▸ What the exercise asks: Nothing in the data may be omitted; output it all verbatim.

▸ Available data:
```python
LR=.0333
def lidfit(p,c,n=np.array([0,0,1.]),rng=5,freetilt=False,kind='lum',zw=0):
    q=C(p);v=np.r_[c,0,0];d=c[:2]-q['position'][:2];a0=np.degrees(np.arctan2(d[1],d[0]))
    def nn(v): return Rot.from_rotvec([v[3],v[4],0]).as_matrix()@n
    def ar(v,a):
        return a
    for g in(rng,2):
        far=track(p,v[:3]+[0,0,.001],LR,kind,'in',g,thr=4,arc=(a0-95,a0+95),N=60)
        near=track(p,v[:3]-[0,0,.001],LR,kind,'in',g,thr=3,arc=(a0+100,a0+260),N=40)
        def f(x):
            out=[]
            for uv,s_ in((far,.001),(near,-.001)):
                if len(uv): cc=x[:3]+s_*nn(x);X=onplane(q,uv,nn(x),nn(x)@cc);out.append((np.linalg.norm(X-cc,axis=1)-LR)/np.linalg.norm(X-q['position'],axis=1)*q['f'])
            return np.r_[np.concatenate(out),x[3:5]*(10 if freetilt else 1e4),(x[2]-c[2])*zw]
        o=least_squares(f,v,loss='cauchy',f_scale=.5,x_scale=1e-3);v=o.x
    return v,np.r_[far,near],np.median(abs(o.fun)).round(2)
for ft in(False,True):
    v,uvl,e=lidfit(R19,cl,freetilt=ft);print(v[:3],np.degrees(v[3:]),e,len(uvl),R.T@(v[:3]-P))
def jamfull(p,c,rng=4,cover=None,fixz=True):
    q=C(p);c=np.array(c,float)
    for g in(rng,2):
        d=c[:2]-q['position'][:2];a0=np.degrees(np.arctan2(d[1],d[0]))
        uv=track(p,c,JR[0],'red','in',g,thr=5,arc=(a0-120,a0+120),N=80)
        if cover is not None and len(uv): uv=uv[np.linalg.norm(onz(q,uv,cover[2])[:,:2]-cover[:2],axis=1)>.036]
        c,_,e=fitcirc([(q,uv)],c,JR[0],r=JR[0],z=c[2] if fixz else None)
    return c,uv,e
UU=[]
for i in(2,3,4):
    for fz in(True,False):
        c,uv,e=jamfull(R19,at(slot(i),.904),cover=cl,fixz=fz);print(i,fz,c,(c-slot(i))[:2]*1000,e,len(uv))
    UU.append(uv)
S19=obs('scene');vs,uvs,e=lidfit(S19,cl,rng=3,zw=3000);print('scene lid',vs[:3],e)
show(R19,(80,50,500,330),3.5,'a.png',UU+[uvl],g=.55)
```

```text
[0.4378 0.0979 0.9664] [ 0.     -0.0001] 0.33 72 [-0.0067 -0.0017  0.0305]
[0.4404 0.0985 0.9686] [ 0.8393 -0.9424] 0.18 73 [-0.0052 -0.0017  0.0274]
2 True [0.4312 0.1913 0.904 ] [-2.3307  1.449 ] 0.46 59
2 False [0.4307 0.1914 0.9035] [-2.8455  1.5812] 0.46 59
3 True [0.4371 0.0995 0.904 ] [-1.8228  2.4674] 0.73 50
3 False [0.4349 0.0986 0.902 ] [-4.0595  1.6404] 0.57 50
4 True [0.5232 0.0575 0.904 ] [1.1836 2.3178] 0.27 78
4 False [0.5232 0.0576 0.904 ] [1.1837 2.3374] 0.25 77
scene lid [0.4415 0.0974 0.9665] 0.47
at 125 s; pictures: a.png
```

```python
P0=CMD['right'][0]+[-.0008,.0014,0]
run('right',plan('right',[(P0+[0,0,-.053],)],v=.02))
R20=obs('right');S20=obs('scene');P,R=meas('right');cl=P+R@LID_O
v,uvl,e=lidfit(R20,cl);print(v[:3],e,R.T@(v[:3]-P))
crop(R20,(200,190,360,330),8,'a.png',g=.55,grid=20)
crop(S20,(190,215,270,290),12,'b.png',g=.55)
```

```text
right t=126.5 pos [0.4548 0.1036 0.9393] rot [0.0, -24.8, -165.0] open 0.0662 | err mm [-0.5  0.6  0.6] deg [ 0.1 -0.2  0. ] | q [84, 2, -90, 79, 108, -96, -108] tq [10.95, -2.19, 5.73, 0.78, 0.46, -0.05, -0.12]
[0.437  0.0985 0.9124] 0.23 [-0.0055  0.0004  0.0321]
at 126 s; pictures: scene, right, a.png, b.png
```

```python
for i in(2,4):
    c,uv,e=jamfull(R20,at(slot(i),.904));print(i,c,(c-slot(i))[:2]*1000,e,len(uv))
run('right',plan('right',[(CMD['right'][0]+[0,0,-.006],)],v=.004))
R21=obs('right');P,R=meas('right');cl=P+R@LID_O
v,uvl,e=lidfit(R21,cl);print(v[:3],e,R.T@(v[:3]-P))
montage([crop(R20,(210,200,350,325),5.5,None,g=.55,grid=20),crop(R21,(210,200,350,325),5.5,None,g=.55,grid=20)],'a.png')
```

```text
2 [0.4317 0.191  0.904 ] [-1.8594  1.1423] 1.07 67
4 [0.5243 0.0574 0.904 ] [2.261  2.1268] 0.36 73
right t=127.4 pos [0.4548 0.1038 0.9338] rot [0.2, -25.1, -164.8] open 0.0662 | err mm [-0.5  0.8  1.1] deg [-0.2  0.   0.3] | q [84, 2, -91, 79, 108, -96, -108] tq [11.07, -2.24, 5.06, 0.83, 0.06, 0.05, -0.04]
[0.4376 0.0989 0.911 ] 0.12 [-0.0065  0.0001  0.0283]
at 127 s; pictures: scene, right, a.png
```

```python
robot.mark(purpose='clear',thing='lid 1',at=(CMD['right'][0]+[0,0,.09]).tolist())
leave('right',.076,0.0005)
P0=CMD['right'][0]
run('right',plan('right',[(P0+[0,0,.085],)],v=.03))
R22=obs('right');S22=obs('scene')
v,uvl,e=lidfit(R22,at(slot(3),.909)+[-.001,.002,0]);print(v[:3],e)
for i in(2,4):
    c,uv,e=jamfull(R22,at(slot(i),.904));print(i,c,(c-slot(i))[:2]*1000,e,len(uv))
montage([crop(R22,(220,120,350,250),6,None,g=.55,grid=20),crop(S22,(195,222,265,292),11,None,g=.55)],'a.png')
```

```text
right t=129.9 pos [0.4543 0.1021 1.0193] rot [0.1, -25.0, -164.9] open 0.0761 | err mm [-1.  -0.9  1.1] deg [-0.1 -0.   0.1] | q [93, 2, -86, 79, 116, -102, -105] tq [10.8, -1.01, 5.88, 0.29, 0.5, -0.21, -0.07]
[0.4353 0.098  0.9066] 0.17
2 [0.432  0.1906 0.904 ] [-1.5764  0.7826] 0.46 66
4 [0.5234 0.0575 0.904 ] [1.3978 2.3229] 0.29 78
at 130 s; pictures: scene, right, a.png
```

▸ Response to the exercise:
```python
LR=.0333
def lidfit(p,c,n=np.array([0,0,1.]),rng=5,freetilt=False,kind='lum',zw=0):
    q=C(p);v=np.r_[c,0,0];d=c[:2]-q['position'][:2];a0=np.degrees(np.arctan2(d[1],d[0]))
    def nn(v): return Rot.from_rotvec([v[3],v[4],0]).as_matrix()@n
    def ar(v,a):
        return a
    for g in(rng,2):
        far=track(p,v[:3]+[0,0,.001],LR,kind,'in',g,thr=4,arc=(a0-95,a0+95),N=60)
        near=track(p,v[:3]-[0,0,.001],LR,kind,'in',g,thr=3,arc=(a0+100,a0+260),N=40)
        def f(x):
            out=[]
            for uv,s_ in((far,.001),(near,-.001)):
                if len(uv): cc=x[:3]+s_*nn(x);X=onplane(q,uv,nn(x),nn(x)@cc);out.append((np.linalg.norm(X-cc,axis=1)-LR)/np.linalg.norm(X-q['position'],axis=1)*q['f'])
            return np.r_[np.concatenate(out),x[3:5]*(10 if freetilt else 1e4),(x[2]-c[2])*zw]
        o=least_squares(f,v,loss='cauchy',f_scale=.5,x_scale=1e-3);v=o.x
    return v,np.r_[far,near],np.median(abs(o.fun)).round(2)
for ft in(False,True):
    v,uvl,e=lidfit(R19,cl,freetilt=ft);print(v[:3],np.degrees(v[3:]),e,len(uvl),R.T@(v[:3]-P))
def jamfull(p,c,rng=4,cover=None,fixz=True):
    q=C(p);c=np.array(c,float)
    for g in(rng,2):
        d=c[:2]-q['position'][:2];a0=np.degrees(np.arctan2(d[1],d[0]))
        uv=track(p,c,JR[0],'red','in',g,thr=5,arc=(a0-120,a0+120),N=80)
        if cover is not None and len(uv): uv=uv[np.linalg.norm(onz(q,uv,cover[2])[:,:2]-cover[:2],axis=1)>.036]
        c,_,e=fitcirc([(q,uv)],c,JR[0],r=JR[0],z=c[2] if fixz else None)
    return c,uv,e
UU=[]
for i in(2,3,4):
    for fz in(True,False):
        c,uv,e=jamfull(R19,at(slot(i),.904),cover=cl,fixz=fz);print(i,fz,c,(c-slot(i))[:2]*1000,e,len(uv))
    UU.append(uv)
S19=obs('scene');vs,uvs,e=lidfit(S19,cl,rng=3,zw=3000);print('scene lid',vs[:3],e)
show(R19,(80,50,500,330),3.5,'a.png',UU+[uvl],g=.55)
```

```text
[0.4378 0.0979 0.9664] [ 0.     -0.0001] 0.33 72 [-0.0067 -0.0017  0.0305]
[0.4404 0.0985 0.9686] [ 0.8393 -0.9424] 0.18 73 [-0.0052 -0.0017  0.0274]
2 True [0.4312 0.1913 0.904 ] [-2.3307  1.449 ] 0.46 59
2 False [0.4307 0.1914 0.9035] [-2.8455  1.5812] 0.46 59
3 True [0.4371 0.0995 0.904 ] [-1.8228  2.4674] 0.73 50
3 False [0.4349 0.0986 0.902 ] [-4.0595  1.6404] 0.57 50
4 True [0.5232 0.0575 0.904 ] [1.1836 2.3178] 0.27 78
4 False [0.5232 0.0576 0.904 ] [1.1837 2.3374] 0.25 77
scene lid [0.4415 0.0974 0.9665] 0.47
at 125 s; pictures: a.png
```

```python
P0=CMD['right'][0]+[-.0008,.0014,0]
run('right',plan('right',[(P0+[0,0,-.053],)],v=.02))
R20=obs('right');S20=obs('scene');P,R=meas('right');cl=P+R@LID_O
v,uvl,e=lidfit(R20,cl);print(v[:3],e,R.T@(v[:3]-P))
crop(R20,(200,190,360,330),8,'a.png',g=.55,grid=20)
crop(S20,(190,215,270,290),12,'b.png',g=.55)
```

```text
right t=126.5 pos [0.4548 0.1036 0.9393] rot [0.0, -24.8, -165.0] open 0.0662 | err mm [-0.5  0.6  0.6] deg [ 0.1 -0.2  0. ] | q [84, 2, -90, 79, 108, -96, -108] tq [10.95, -2.19, 5.73, 0.78, 0.46, -0.05, -0.12]
[0.437  0.0985 0.9124] 0.23 [-0.0055  0.0004  0.0321]
at 126 s; pictures: scene, right, a.png, b.png
```

```python
for i in(2,4):
    c,uv,e=jamfull(R20,at(slot(i),.904));print(i,c,(c-slot(i))[:2]*1000,e,len(uv))
run('right',plan('right',[(CMD['right'][0]+[0,0,-.006],)],v=.004))
R21=obs('right');P,R=meas('right');cl=P+R@LID_O
v,uvl,e=lidfit(R21,cl);print(v[:3],e,R.T@(v[:3]-P))
montage([crop(R20,(210,200,350,325),5.5,None,g=.55,grid=20),crop(R21,(210,200,350,325),5.5,None,g=.55,grid=20)],'a.png')
```

```text
2 [0.4317 0.191  0.904 ] [-1.8594  1.1423] 1.07 67
4 [0.5243 0.0574 0.904 ] [2.261  2.1268] 0.36 73
right t=127.4 pos [0.4548 0.1038 0.9338] rot [0.2, -25.1, -164.8] open 0.0662 | err mm [-0.5  0.8  1.1] deg [-0.2  0.   0.3] | q [84, 2, -91, 79, 108, -96, -108] tq [11.07, -2.24, 5.06, 0.83, 0.06, 0.05, -0.04]
[0.4376 0.0989 0.911 ] 0.12 [-0.0065  0.0001  0.0283]
at 127 s; pictures: scene, right, a.png
```

```python
robot.mark(purpose='clear',thing='lid 1',at=(CMD['right'][0]+[0,0,.09]).tolist())
leave('right',.076,0.0005)
P0=CMD['right'][0]
run('right',plan('right',[(P0+[0,0,.085],)],v=.03))
R22=obs('right');S22=obs('scene')
v,uvl,e=lidfit(R22,at(slot(3),.909)+[-.001,.002,0]);print(v[:3],e)
for i in(2,4):
    c,uv,e=jamfull(R22,at(slot(i),.904));print(i,c,(c-slot(i))[:2]*1000,e,len(uv))
montage([crop(R22,(220,120,350,250),6,None,g=.55,grid=20),crop(S22,(195,222,265,292),11,None,g=.55)],'a.png')
```

```text
right t=129.9 pos [0.4543 0.1021 1.0193] rot [0.1, -25.0, -164.9] open 0.0761 | err mm [-1.  -0.9  1.1] deg [-0.1 -0.   0.1] | q [93, 2, -86, 79, 116, -102, -105] tq [10.8, -1.01, 5.88, 0.29, 0.5, -0.21, -0.07]
[0.4353 0.098  0.9066] 0.17
2 [0.432  0.1906 0.904 ] [-1.5764  0.7826] 0.46 66
4 [0.5234 0.0575 0.904 ] [1.3978 2.3229] 0.29 78
at 130 s; pictures: scene, right, a.png
```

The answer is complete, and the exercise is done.